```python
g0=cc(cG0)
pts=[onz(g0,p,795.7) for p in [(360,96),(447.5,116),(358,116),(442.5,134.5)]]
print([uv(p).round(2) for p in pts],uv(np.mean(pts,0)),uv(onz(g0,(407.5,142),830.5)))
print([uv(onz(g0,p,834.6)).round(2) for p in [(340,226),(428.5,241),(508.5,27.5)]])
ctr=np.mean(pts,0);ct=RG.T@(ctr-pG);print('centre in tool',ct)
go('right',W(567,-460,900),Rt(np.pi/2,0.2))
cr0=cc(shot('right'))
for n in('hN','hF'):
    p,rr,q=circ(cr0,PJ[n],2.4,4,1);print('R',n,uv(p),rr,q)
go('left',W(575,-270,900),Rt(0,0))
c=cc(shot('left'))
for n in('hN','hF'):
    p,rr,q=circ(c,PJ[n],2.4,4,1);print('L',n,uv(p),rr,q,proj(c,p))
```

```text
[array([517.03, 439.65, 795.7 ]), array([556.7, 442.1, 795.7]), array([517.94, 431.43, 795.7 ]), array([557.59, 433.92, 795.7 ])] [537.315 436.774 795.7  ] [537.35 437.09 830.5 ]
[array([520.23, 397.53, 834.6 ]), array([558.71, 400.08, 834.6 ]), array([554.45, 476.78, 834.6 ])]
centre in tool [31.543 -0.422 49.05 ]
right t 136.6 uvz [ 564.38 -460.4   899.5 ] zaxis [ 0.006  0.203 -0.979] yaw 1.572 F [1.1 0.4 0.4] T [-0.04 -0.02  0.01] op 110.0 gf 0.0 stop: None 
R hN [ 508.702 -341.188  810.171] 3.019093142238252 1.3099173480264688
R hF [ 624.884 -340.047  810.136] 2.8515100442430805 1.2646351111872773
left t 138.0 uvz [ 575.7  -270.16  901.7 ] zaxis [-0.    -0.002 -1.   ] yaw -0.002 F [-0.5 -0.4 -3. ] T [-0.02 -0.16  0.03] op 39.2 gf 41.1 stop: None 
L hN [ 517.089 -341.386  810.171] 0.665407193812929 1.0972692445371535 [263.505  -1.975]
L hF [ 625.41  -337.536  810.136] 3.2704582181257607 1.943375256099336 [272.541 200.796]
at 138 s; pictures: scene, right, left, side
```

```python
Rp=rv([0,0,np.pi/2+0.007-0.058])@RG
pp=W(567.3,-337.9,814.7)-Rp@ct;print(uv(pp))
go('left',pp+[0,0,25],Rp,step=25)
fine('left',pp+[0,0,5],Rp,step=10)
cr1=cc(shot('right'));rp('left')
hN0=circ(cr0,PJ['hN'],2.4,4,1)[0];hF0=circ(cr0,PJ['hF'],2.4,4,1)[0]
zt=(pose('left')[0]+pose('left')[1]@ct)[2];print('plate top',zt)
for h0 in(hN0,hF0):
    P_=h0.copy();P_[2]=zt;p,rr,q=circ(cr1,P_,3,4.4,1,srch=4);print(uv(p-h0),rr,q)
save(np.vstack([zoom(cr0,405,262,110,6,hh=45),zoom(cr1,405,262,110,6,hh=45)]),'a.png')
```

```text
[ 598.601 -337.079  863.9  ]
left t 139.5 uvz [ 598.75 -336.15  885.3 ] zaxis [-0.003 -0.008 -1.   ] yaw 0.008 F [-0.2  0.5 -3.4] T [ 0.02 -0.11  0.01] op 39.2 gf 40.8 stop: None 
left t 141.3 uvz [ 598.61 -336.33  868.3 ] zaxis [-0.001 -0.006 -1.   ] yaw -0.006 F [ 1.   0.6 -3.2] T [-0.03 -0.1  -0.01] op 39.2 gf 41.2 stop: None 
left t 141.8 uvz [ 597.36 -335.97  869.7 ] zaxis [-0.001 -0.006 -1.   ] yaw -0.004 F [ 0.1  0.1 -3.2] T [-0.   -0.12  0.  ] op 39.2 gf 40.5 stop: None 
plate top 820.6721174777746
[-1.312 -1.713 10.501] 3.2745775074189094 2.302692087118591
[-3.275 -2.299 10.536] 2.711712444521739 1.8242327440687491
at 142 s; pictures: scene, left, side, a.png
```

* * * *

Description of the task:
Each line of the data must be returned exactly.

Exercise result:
```python
g0=cc(cG0)
pts=[onz(g0,p,795.7) for p in [(360,96),(447.5,116),(358,116),(442.5,134.5)]]
print([uv(p).round(2) for p in pts],uv(np.mean(pts,0)),uv(onz(g0,(407.5,142),830.5)))
print([uv(onz(g0,p,834.6)).round(2) for p in [(340,226),(428.5,241),(508.5,27.5)]])
ctr=np.mean(pts,0);ct=RG.T@(ctr-pG);print('centre in tool',ct)
go('right',W(567,-460,900),Rt(np.pi/2,0.2))
cr0=cc(shot('right'))
for n in('hN','hF'):
    p,rr,q=circ(cr0,PJ[n],2.4,4,1);print('R',n,uv(p),rr,q)
go('left',W(575,-270,900),Rt(0,0))
c=cc(shot('left'))
for n in('hN','hF'):
    p,rr,q=circ(c,PJ[n],2.4,4,1);print('L',n,uv(p),rr,q,proj(c,p))
```

```text
[array([517.03, 439.65, 795.7 ]), array([556.7, 442.1, 795.7]), array([517.94, 431.43, 795.7 ]), array([557.59, 433.92, 795.7 ])] [537.315 436.774 795.7  ] [537.35 437.09 830.5 ]
[array([520.23, 397.53, 834.6 ]), array([558.71, 400.08, 834.6 ]), array([554.45, 476.78, 834.6 ])]
centre in tool [31.543 -0.422 49.05 ]
right t 136.6 uvz [ 564.38 -460.4   899.5 ] zaxis [ 0.006  0.203 -0.979] yaw 1.572 F [1.1 0.4 0.4] T [-0.04 -0.02  0.01] op 110.0 gf 0.0 stop: None 
R hN [ 508.702 -341.188  810.171] 3.019093142238252 1.3099173480264688
R hF [ 624.884 -340.047  810.136] 2.8515100442430805 1.2646351111872773
left t 138.0 uvz [ 575.7  -270.16  901.7 ] zaxis [-0.    -0.002 -1.   ] yaw -0.002 F [-0.5 -0.4 -3. ] T [-0.02 -0.16  0.03] op 39.2 gf 41.1 stop: None 
L hN [ 517.089 -341.386  810.171] 0.665407193812929 1.0972692445371535 [263.505  -1.975]
L hF [ 625.41  -337.536  810.136] 3.2704582181257607 1.943375256099336 [272.541 200.796]
at 138 s; pictures: scene, right, left, side
```

```python
Rp=rv([0,0,np.pi/2+0.007-0.058])@RG
pp=W(567.3,-337.9,814.7)-Rp@ct;print(uv(pp))
go('left',pp+[0,0,25],Rp,step=25)
fine('left',pp+[0,0,5],Rp,step=10)
cr1=cc(shot('right'));rp('left')
hN0=circ(cr0,PJ['hN'],2.4,4,1)[0];hF0=circ(cr0,PJ['hF'],2.4,4,1)[0]
zt=(pose('left')[0]+pose('left')[1]@ct)[2];print('plate top',zt)
for h0 in(hN0,hF0):
    P_=h0.copy();P_[2]=zt;p,rr,q=circ(cr1,P_,3,4.4,1,srch=4);print(uv(p-h0),rr,q)
save(np.vstack([zoom(cr0,405,262,110,6,hh=45),zoom(cr1,405,262,110,6,hh=45)]),'a.png')
```

```text
[ 598.601 -337.079  863.9  ]
left t 139.5 uvz [ 598.75 -336.15  885.3 ] zaxis [-0.003 -0.008 -1.   ] yaw 0.008 F [-0.2  0.5 -3.4] T [ 0.02 -0.11  0.01] op 39.2 gf 40.8 stop: None 
left t 141.3 uvz [ 598.61 -336.33  868.3 ] zaxis [-0.001 -0.006 -1.   ] yaw -0.006 F [ 1.   0.6 -3.2] T [-0.03 -0.1  -0.01] op 39.2 gf 41.2 stop: None 
left t 141.8 uvz [ 597.36 -335.97  869.7 ] zaxis [-0.001 -0.006 -1.   ] yaw -0.004 F [ 0.1  0.1 -3.2] T [-0.   -0.12  0.  ] op 39.2 gf 40.5 stop: None 
plate top 820.6721174777746
[-1.312 -1.713 10.501] 3.2745775074189094 2.302692087118591
[-3.275 -2.299 10.536] 2.711712444521739 1.8242327440687491
at 142 s; pictures: scene, left, side, a.png
```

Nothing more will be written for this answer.